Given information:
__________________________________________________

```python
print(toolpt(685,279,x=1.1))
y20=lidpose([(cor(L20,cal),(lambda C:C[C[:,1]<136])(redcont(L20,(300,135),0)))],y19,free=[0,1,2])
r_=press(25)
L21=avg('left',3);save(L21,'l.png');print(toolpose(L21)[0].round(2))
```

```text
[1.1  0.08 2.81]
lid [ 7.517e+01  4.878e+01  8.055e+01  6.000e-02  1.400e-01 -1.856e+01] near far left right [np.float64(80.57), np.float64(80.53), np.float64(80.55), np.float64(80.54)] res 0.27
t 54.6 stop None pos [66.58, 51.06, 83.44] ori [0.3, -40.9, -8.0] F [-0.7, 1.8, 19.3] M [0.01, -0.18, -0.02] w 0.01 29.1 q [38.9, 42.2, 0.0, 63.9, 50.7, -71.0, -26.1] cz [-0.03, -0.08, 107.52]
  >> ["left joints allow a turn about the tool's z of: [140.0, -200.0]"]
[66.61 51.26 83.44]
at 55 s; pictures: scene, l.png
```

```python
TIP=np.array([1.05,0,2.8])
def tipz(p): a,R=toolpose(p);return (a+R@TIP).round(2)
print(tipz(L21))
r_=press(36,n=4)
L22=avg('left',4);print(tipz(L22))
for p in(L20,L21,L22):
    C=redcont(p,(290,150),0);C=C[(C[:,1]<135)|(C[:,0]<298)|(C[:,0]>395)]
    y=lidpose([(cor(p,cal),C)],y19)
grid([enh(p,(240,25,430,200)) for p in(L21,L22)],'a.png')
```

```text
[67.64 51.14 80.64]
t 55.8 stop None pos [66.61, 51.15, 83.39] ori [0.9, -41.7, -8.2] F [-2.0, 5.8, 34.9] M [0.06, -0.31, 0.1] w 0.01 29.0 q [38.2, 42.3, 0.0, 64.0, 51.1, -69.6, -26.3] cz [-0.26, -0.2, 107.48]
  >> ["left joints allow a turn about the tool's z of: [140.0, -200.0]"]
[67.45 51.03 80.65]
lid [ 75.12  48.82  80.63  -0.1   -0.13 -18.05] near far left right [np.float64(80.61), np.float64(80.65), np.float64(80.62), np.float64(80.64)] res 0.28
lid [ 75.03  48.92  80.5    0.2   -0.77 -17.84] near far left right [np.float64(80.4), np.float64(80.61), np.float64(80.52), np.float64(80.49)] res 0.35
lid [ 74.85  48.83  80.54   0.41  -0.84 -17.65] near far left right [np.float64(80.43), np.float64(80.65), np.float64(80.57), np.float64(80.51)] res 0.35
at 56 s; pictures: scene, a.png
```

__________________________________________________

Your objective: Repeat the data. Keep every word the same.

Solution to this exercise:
```python
print(toolpt(685,279,x=1.1))
y20=lidpose([(cor(L20,cal),(lambda C:C[C[:,1]<136])(redcont(L20,(300,135),0)))],y19,free=[0,1,2])
r_=press(25)
L21=avg('left',3);save(L21,'l.png');print(toolpose(L21)[0].round(2))
```

```text
[1.1  0.08 2.81]
lid [ 7.517e+01  4.878e+01  8.055e+01  6.000e-02  1.400e-01 -1.856e+01] near far left right [np.float64(80.57), np.float64(80.53), np.float64(80.55), np.float64(80.54)] res 0.27
t 54.6 stop None pos [66.58, 51.06, 83.44] ori [0.3, -40.9, -8.0] F [-0.7, 1.8, 19.3] M [0.01, -0.18, -0.02] w 0.01 29.1 q [38.9, 42.2, 0.0, 63.9, 50.7, -71.0, -26.1] cz [-0.03, -0.08, 107.52]
  >> ["left joints allow a turn about the tool's z of: [140.0, -200.0]"]
[66.61 51.26 83.44]
at 55 s; pictures: scene, l.png
```

```python
TIP=np.array([1.05,0,2.8])
def tipz(p): a,R=toolpose(p);return (a+R@TIP).round(2)
print(tipz(L21))
r_=press(36,n=4)
L22=avg('left',4);print(tipz(L22))
for p in(L20,L21,L22):
    C=redcont(p,(290,150),0);C=C[(C[:,1]<135)|(C[:,0]<298)|(C[:,0]>395)]
    y=lidpose([(cor(p,cal),C)],y19)
grid([enh(p,(240,25,430,200)) for p in(L21,L22)],'a.png')
```

```text
[67.64 51.14 80.64]
t 55.8 stop None pos [66.61, 51.15, 83.39] ori [0.9, -41.7, -8.2] F [-2.0, 5.8, 34.9] M [0.06, -0.31, 0.1] w 0.01 29.0 q [38.2, 42.3, 0.0, 64.0, 51.1, -69.6, -26.3] cz [-0.26, -0.2, 107.48]
  >> ["left joints allow a turn about the tool's z of: [140.0, -200.0]"]
[67.45 51.03 80.65]
lid [ 75.12  48.82  80.63  -0.1   -0.13 -18.05] near far left right [np.float64(80.61), np.float64(80.65), np.float64(80.62), np.float64(80.64)] res 0.28
lid [ 75.03  48.92  80.5    0.2   -0.77 -17.84] near far left right [np.float64(80.4), np.float64(80.61), np.float64(80.52), np.float64(80.49)] res 0.35
lid [ 74.85  48.83  80.54   0.41  -0.84 -17.65] near far left right [np.float64(80.43), np.float64(80.65), np.float64(80.57), np.float64(80.51)] res 0.35
at 56 s; pictures: scene, a.png
```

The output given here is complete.